When they're not being angst-filled pricks to each other, our three main heroes spend most of the book saying and doing stupid things that get them waist-deep in trouble, only to be pulled out by the deus ex machinas that get tossed their way. The one that sticks out in my mind the most is when Harry and Hermione are surrounded by centaurs in the woods (although the events that got them there were one of the few instances of a character being halfway intelligent) only for Hermione to say something incredibly retarded that get the centaurs ready to fill them with arrows like big fleshy pin cushions, only to be saved when Grawp conveniently breaks his bonds and shows up. And if Harry had just remembered the stupid package Sirius gave him, the entire last chunk of the book wouldn't have happened.

Rowling's writing is also getting very lazy. We all know Ron's going to win the Quidditch cup for Gryffindor, but just how's he going to do it? Eh, he conveniently saved the day while Harry and Hermione were off with Hagrid in the woods. How did Dumbledore finally beat Voldemort in the Ministry? Who knows, Harry passed out during the fight. How did Dumbledore get Umbridge back from the centaurs? The book itself admits nobody knows, and he just did, so shut up and stop asking so many questions. I realize this isn't new. I forgot to mention in the Prisoner of Azkaban quickie that line about how Harry didn't remember how he snuck into the candy store and back to Hogwarts, and how convenient that was, but it's getting more obvious.

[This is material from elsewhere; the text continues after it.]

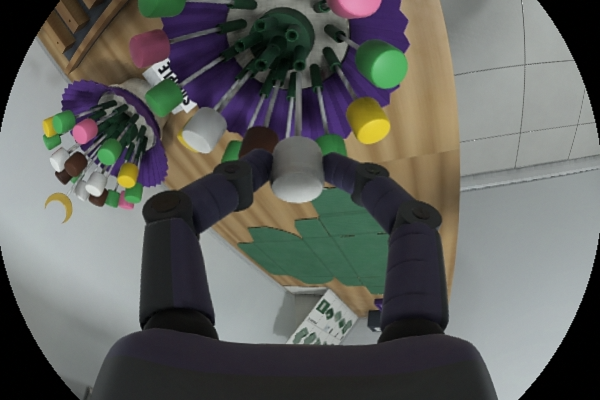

And finally, what the hell was up with Hermione knitting the hats for the house elves? Her house elf rights tirade was probably the worst thing about Goblet of Fire, and it comes back making even less sense than before. Yes, the elves are set free when they're given clothes, but first, they have to be given clothes by their master, whom I imagine would be Dumbledore for the elves working at Hogwarts, not just anybody, otherwise Dobby wouldn't have needed Harry to trick Lucius into giving him a sock and could have just asked Harry for a piece of clothing back in Chamber of Secrets. Second, they need to be handed the clothing, not find it laying around, otherwise Dobby could have raided one of the Malfoy's dressers for freedom.

The only positives are the antics of the Weasley twins, and the expansion of Neville as a character, both at St. Mungoe's and getting to see him kick some ass at the Ministry. Maybe the reason Rowling hates Neville so much is she resents him for being ten times the character her little Mary-Sue is.